We arrived in Asuncion, Paraguay on a humid, rainy Sunday afternoon. As we walked down the jetway, we were met by our new team, Mabel and Jazmin from the local U.S. Embassy.
Mabel was holding a sign with an American flag and my name on it, and she navigated the airport with speed like I’ve never seen before. She knew all the staff at the airport, and led us directly to the window where we acquired our Paraguayan visas. We breezed through customs, all the airport staff said “¡Hola Mabel!” as we went by, and we were met by a Suburban to take us to the hotel. It was really something.

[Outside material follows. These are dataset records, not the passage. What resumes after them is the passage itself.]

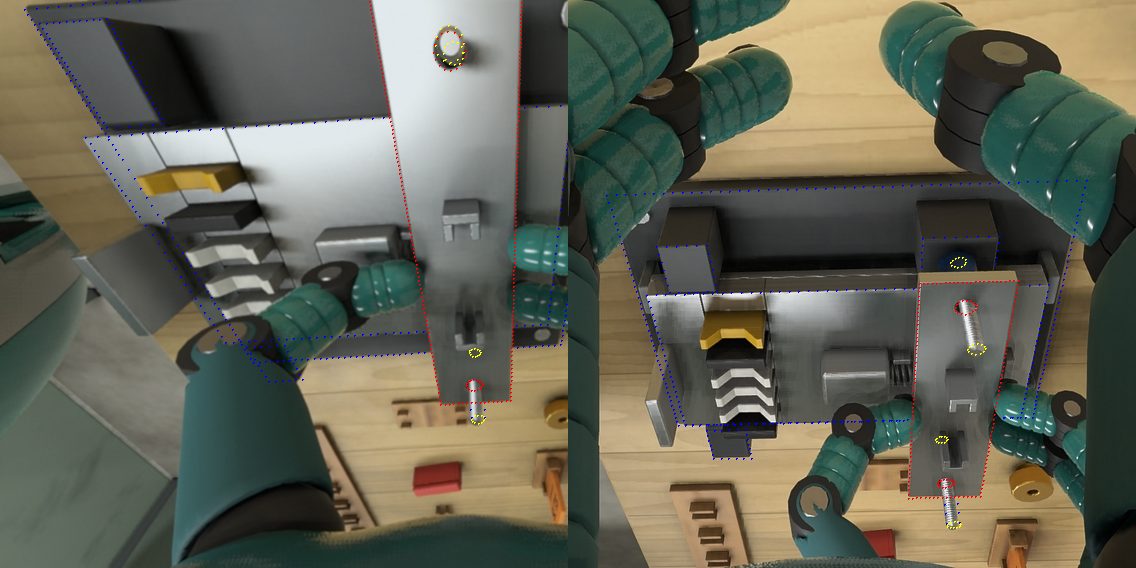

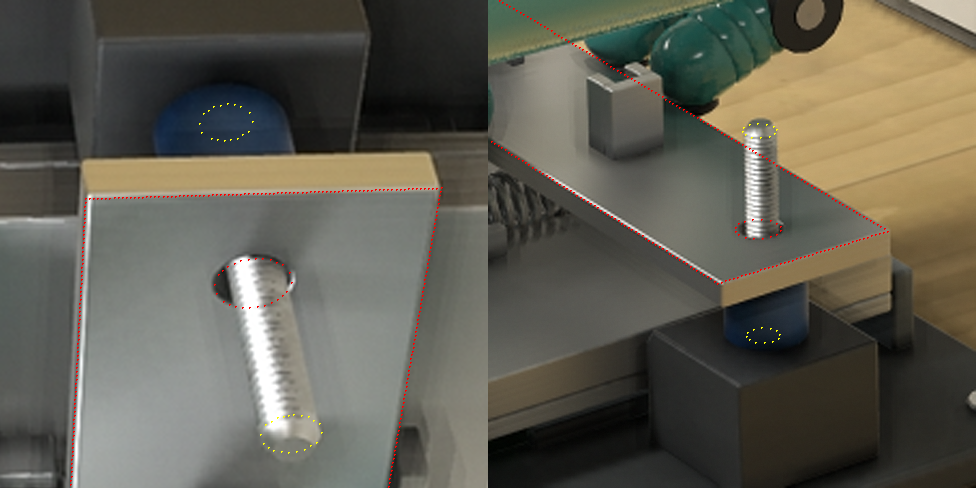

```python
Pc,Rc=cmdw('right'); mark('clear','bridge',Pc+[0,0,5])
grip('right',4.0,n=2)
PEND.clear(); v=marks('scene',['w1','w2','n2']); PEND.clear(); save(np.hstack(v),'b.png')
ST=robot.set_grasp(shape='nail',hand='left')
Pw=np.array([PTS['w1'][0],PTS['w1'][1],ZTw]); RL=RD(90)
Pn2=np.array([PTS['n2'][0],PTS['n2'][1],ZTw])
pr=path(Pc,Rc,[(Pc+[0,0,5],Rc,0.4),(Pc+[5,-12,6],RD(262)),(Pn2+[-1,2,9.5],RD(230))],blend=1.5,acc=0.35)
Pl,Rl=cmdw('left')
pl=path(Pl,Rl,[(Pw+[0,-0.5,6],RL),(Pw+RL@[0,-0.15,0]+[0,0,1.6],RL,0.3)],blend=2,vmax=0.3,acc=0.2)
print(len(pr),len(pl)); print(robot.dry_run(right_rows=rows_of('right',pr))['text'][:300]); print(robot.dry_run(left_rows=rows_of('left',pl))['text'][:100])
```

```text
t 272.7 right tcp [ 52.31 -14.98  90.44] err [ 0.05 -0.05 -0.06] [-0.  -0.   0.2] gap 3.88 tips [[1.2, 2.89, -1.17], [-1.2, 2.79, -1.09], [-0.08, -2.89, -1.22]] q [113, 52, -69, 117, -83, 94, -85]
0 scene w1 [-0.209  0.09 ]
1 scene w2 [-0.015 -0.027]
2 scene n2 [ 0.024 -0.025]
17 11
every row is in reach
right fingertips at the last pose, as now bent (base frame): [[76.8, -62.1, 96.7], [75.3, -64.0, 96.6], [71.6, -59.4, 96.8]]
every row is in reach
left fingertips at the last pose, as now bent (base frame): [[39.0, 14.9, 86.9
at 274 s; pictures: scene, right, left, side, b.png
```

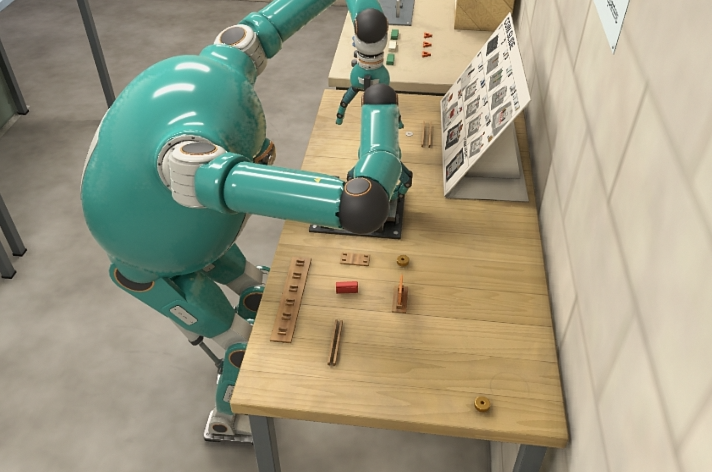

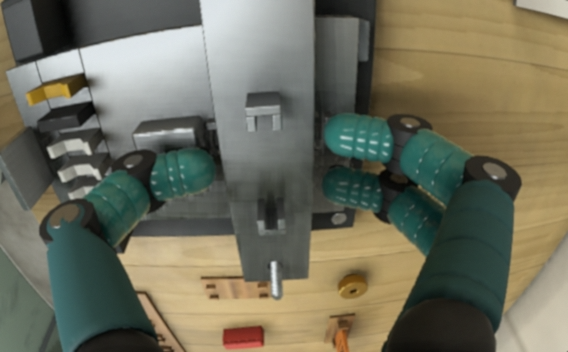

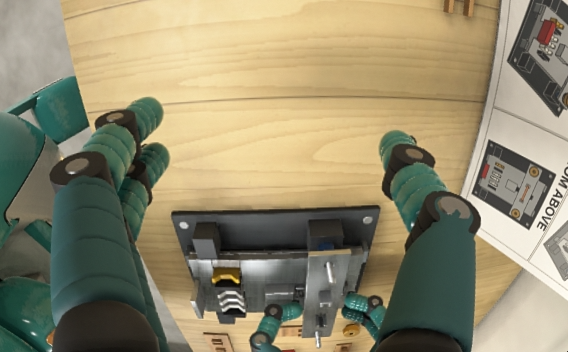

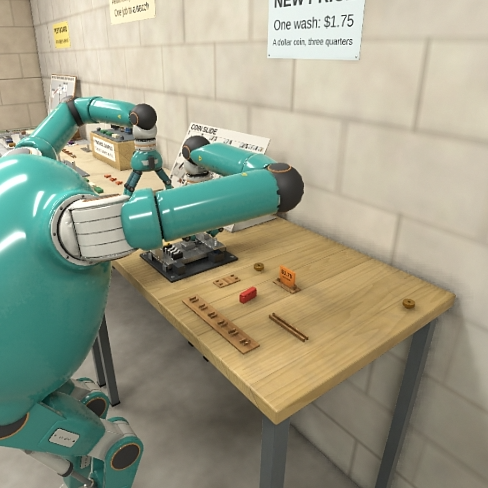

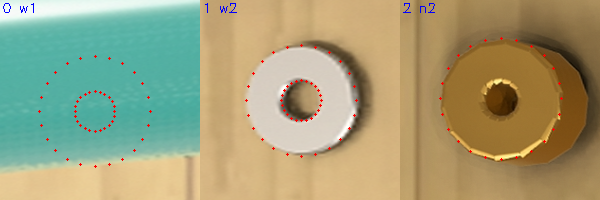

When we checked into our hotel, there was a small lizard in our room. The front desk staff came to take a look and said he was harmless. Lesleigh and I stood on the bed with a garbage can and the local info binder from our room, and ushered the lizard into the bin. Ben got some footage of Lesleigh and me corralling the reptile. It’s nice to be working as a team on and off the stage.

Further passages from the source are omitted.